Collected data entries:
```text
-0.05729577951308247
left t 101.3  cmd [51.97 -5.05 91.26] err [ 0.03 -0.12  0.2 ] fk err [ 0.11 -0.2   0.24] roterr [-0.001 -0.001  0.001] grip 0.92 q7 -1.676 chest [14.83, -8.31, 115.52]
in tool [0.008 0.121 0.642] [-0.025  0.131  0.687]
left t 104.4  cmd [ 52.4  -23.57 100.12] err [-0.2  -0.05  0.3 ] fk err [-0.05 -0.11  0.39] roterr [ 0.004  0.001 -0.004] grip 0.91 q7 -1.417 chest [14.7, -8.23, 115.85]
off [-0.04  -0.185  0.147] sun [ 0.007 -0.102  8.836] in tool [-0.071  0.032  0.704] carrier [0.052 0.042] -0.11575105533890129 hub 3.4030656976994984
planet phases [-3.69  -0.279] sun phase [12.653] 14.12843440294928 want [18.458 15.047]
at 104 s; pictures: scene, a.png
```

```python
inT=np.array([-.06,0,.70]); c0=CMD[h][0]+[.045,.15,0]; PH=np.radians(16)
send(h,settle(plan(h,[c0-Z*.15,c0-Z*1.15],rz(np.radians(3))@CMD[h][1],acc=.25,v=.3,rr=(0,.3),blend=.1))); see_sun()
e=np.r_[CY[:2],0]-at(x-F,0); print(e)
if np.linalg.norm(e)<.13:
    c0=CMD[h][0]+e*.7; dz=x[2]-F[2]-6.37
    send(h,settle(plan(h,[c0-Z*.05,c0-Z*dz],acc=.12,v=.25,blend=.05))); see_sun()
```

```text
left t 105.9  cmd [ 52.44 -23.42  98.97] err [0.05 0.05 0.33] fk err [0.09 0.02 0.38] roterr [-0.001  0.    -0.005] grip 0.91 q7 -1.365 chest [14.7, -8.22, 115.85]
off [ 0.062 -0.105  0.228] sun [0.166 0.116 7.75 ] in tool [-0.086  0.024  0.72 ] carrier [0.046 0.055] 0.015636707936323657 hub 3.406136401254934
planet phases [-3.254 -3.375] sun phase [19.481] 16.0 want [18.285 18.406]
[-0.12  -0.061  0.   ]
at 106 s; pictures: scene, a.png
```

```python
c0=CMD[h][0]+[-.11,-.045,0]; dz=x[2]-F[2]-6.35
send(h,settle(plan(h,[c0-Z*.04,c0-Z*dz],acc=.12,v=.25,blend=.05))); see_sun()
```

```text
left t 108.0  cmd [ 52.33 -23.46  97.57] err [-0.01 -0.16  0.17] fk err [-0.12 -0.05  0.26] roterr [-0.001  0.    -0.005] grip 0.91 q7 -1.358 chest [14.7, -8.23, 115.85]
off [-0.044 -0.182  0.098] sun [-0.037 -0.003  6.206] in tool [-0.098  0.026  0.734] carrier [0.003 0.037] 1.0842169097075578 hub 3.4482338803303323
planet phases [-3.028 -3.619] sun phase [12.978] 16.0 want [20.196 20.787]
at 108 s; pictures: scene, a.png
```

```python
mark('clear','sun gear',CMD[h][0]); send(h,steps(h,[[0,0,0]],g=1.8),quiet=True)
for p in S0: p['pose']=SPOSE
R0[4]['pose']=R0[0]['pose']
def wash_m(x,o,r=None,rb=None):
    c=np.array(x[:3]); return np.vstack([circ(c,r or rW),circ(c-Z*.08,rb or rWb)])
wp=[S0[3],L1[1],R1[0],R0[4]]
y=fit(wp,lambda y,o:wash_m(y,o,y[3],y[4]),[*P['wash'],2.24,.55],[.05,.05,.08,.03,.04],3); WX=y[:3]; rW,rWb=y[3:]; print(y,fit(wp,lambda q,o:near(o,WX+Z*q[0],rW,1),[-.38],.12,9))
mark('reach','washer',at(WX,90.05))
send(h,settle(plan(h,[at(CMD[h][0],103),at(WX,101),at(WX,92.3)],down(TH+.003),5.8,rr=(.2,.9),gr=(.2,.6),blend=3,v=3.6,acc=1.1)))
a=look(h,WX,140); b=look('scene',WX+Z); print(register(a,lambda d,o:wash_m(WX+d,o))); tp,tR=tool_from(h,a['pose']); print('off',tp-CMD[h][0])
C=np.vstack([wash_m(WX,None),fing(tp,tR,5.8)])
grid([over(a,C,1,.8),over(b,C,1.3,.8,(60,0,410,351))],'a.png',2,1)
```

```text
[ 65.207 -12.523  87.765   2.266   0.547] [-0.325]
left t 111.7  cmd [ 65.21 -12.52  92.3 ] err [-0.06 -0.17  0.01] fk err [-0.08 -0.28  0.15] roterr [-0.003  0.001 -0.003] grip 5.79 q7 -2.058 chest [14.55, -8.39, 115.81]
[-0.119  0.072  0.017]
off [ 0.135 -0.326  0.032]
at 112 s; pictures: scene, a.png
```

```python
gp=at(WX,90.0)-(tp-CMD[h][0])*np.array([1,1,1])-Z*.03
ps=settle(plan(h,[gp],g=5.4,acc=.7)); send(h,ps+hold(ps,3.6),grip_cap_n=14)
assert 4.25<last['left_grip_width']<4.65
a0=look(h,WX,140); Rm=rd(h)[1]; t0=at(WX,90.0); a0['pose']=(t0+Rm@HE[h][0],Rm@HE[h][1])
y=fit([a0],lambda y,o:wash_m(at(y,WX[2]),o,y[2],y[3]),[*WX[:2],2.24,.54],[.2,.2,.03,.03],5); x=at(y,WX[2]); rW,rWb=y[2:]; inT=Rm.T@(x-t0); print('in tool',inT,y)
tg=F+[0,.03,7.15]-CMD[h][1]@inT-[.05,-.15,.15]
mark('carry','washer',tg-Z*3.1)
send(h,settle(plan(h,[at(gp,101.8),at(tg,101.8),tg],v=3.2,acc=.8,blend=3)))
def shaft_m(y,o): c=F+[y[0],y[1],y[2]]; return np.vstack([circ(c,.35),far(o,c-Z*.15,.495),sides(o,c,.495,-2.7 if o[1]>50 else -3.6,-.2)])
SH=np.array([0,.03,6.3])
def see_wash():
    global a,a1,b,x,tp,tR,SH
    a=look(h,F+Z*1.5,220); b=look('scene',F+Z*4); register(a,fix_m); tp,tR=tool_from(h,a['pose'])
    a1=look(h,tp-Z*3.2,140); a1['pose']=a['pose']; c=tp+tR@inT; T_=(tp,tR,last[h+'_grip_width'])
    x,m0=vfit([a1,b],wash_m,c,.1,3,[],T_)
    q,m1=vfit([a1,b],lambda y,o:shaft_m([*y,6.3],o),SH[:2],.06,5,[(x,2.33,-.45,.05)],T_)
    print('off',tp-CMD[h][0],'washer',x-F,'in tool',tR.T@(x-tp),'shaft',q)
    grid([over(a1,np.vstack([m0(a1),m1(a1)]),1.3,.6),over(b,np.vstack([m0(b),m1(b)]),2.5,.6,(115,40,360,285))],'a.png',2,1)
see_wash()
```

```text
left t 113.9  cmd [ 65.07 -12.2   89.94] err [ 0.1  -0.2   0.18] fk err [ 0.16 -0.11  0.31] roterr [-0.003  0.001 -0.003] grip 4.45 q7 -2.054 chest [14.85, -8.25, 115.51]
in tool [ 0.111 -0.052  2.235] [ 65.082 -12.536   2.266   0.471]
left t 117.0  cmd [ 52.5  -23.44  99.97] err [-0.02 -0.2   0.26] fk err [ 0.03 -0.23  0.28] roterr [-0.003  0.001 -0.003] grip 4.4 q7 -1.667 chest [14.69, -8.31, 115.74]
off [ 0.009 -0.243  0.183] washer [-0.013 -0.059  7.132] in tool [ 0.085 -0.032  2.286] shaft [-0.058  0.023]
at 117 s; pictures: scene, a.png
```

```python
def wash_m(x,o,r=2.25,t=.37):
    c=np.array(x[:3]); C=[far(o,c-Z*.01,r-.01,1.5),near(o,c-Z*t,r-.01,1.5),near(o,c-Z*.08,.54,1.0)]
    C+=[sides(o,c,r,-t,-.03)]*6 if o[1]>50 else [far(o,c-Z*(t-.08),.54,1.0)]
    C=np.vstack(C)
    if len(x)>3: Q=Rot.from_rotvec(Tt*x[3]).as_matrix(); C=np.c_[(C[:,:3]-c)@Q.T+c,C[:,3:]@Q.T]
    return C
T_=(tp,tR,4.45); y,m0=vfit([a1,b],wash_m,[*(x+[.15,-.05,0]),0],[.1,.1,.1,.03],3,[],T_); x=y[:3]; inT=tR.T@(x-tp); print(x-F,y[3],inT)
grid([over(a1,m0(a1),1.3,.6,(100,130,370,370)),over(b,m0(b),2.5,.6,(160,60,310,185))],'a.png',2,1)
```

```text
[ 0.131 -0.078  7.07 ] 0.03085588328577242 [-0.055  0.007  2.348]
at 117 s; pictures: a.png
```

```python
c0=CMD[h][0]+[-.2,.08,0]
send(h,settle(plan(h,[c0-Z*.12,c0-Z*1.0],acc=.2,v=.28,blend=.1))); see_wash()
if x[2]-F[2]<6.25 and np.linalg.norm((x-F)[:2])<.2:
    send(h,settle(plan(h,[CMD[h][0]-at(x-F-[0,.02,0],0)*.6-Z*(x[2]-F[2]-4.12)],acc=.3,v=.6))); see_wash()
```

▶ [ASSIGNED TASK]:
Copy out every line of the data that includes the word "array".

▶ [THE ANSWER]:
inT=np.array([-.06,0,.70]); c0=CMD[h][0]+[.045,.15,0]; PH=np.radians(16)
    c=np.array(x[:3]); return np.vstack([circ(c,r or rW),circ(c-Z*.08,rb or rWb)])
gp=at(WX,90.0)-(tp-CMD[h][0])*np.array([1,1,1])-Z*.03
SH=np.array([0,.03,6.3])
    c=np.array(x[:3]); C=[far(o,c-Z*.01,r-.01,1.5),near(o,c-Z*t,r-.01,1.5),near(o,c-Z*.08,.54,1.0)]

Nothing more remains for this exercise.